Lo abracé como si fuera un hijo y le besé esa cabeza de alambre de púa que me llegaba al hombro. Luego levantó el bulto, envuelto en papel raído y atado con hilo sisal y me dijo que era algo para mí. Rasgué el papel y debajo apareció un quillango.


—Se lo manda mi ñuke —me dijo, feliz.


Diré finalmente que luego de alcanzar la columna en Ricardo Rojas le perdí el rastro. Había llegado la Compañía C y necesitaban completarla con tropas veteranas. No puedo imaginarme en aquel entorno nada más rústico que un mapuche. Así que allí se fueron los pocos que teníamos a reforzar esas tropas de reserva recién llegadas.
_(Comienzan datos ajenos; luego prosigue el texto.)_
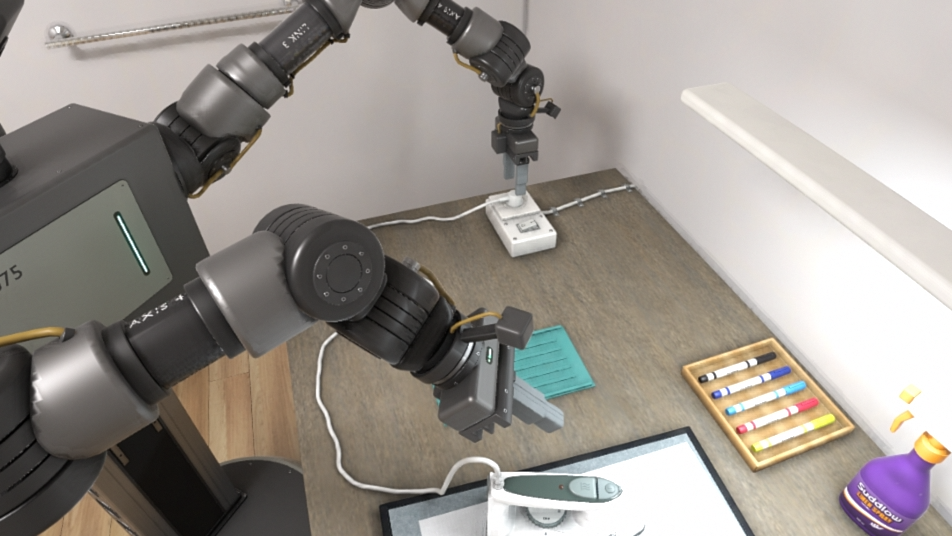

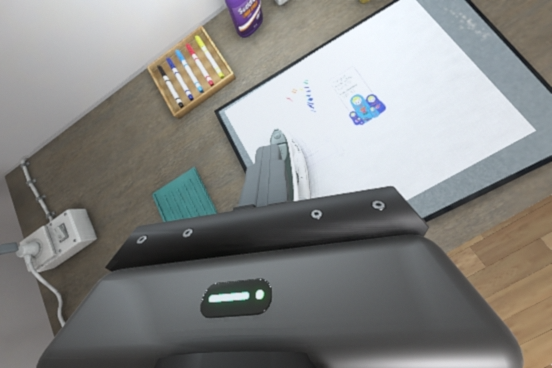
El "duro" Fernandez dio por olvidado el incidente, que pasó a ser un hecho menor en medio de los tambores de guerra.


Meses después, cuando el conflicto amainó y los batallones se volvían hacia la retaguardia, lo vi por última vez. Casimiro marchaba en una columna de infantes que abandonaba la frontera para regresar a los cuarteles. Yo iba en sentido contrario, arriba de mi Unimog. Alcanzamos a cruzar las miradas por escasos segundos. Nunca más supe de él. Sin embargo, por alguna misteriosa razón, la imagen de aquel mapuche y de muchos otros soldados regresa frecuentemente a mi memoria. Será, tal vez, porque en aquellas soledades fuimos lo mejor y lo peor de nosotros, el espejo en el que cada quien se veía a sí mismo sin ninguna máscara. O quizá porque las miradas decían más que las palabras, como en ese cruce fugaz y final en el que cada uno de los dos percibió la marca que había dejado en el alma del otro.